Absinthe?, she asked. Gin? Rum? Vodka? She worked her way through every clear spirit she could think of, and finally said, “Well, then, what is it?”

“Where are we?” I asked her.

“Casa Mezcal.”

“So what am I drinking?”

“I don’t know!”

When I told her it was mezcal, she said, “Oh. I didn’t know you could drink that neat.”

But you can drink vodka neat?

My point is, the vast majority of the drinking public has never heard of mezcal, let alone knows how it is made or even what it is made from. And the majority who have heard of it assume it’s that yellow stuff with the worm in it. But agave? They know what agave is — that’s the alternative sweetener that’s healthy for you. So why fight an uphill battle with “mezcal”? Why spend a year’s wages getting your palenque certified, and put yourself in a position where it makes more economic sense to increase your batch size (due to the per-batch charge for certification), only to be identified with Gusano Rojo? Especially when you can identify with this brand “agave” that’s better known and perceived in a much better light?

Let Gusano Rojo and Monte Alban be “mezcal.” Call your traditional and artisanal agave spirits “destilado de agave” in Mexico and “agave spirits” in the English-speaking world.

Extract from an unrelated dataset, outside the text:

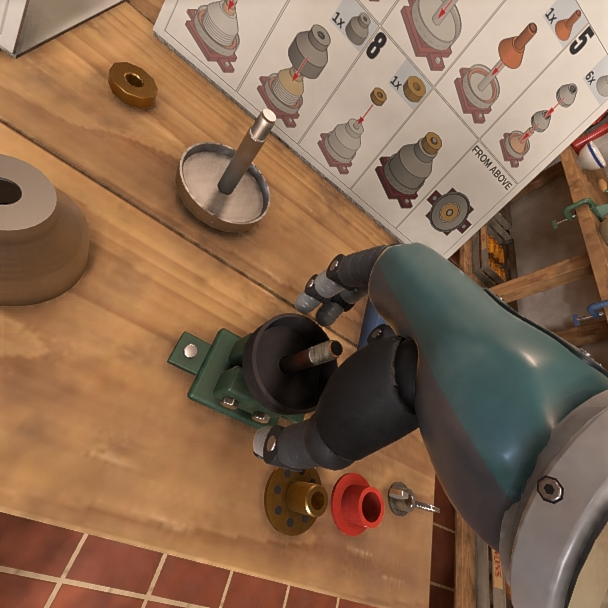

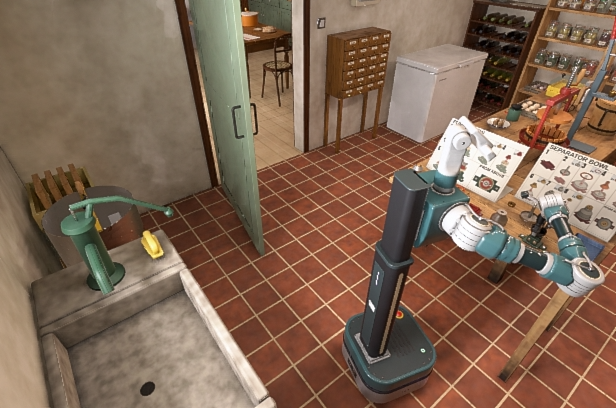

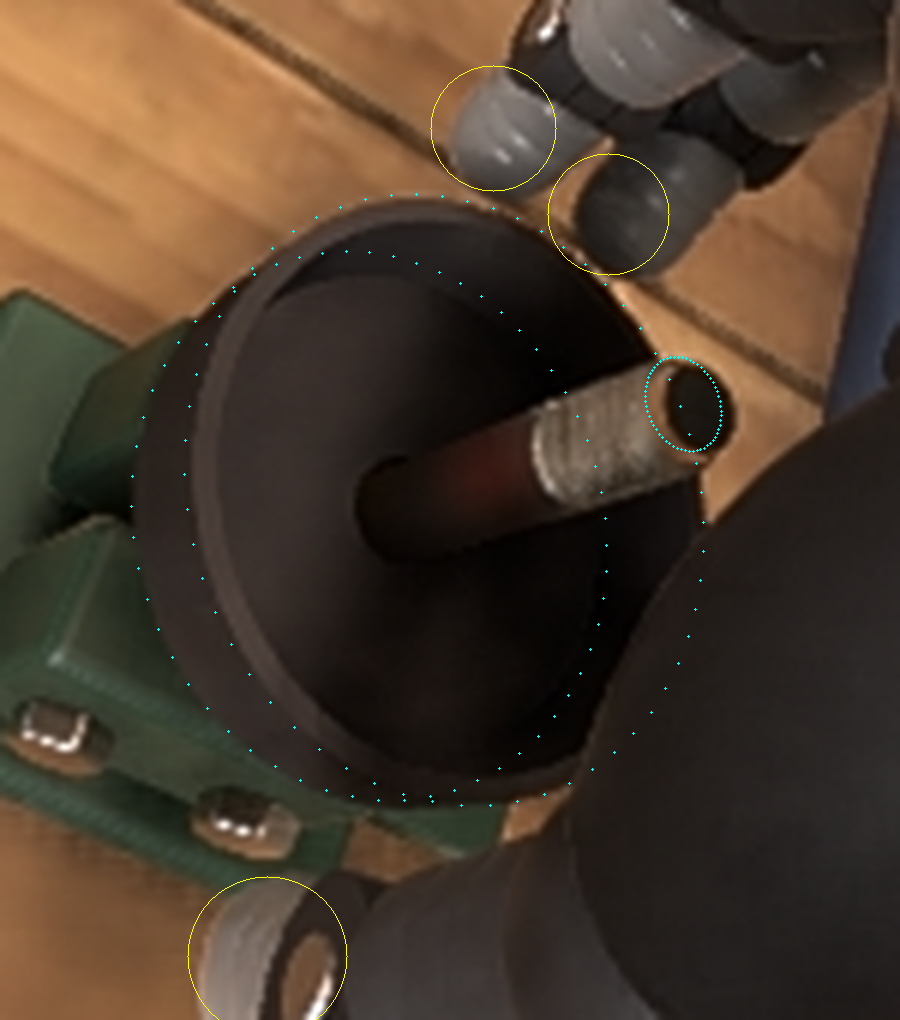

Mexico will never own the word “agave” — they can’t, the plant is growing all over the world.

Again, I appreciate that I can’t appreciate how it must feel to have such a cherished word plucked from the Mexican vocabulary. But what I do appreciate is that you just exacerbate the harm done when you continue to support the very corporations who stole the word in the first place.

Max co-founded Mezcalistas with Susan way back in 2012. Before that he was a journalist at Salon.com and The San Francisco Chronicle.


  • Rimas Sidrys
    February 16, 2017

    Ohhhh, so painful to let it go. The meaning of the word, the history behind it…even the way it sounds and looks – such a shame.

    You make a strong argument though. It’s one of adapting to the reality of the situation. The problem is that as “agave” spirits grow in popularity, the corp giants are only going to continue to gain power and influence over this matter. Perhaps it is time to change the strategy and focus on a battle where there is a greater chance of victory as you are proposing.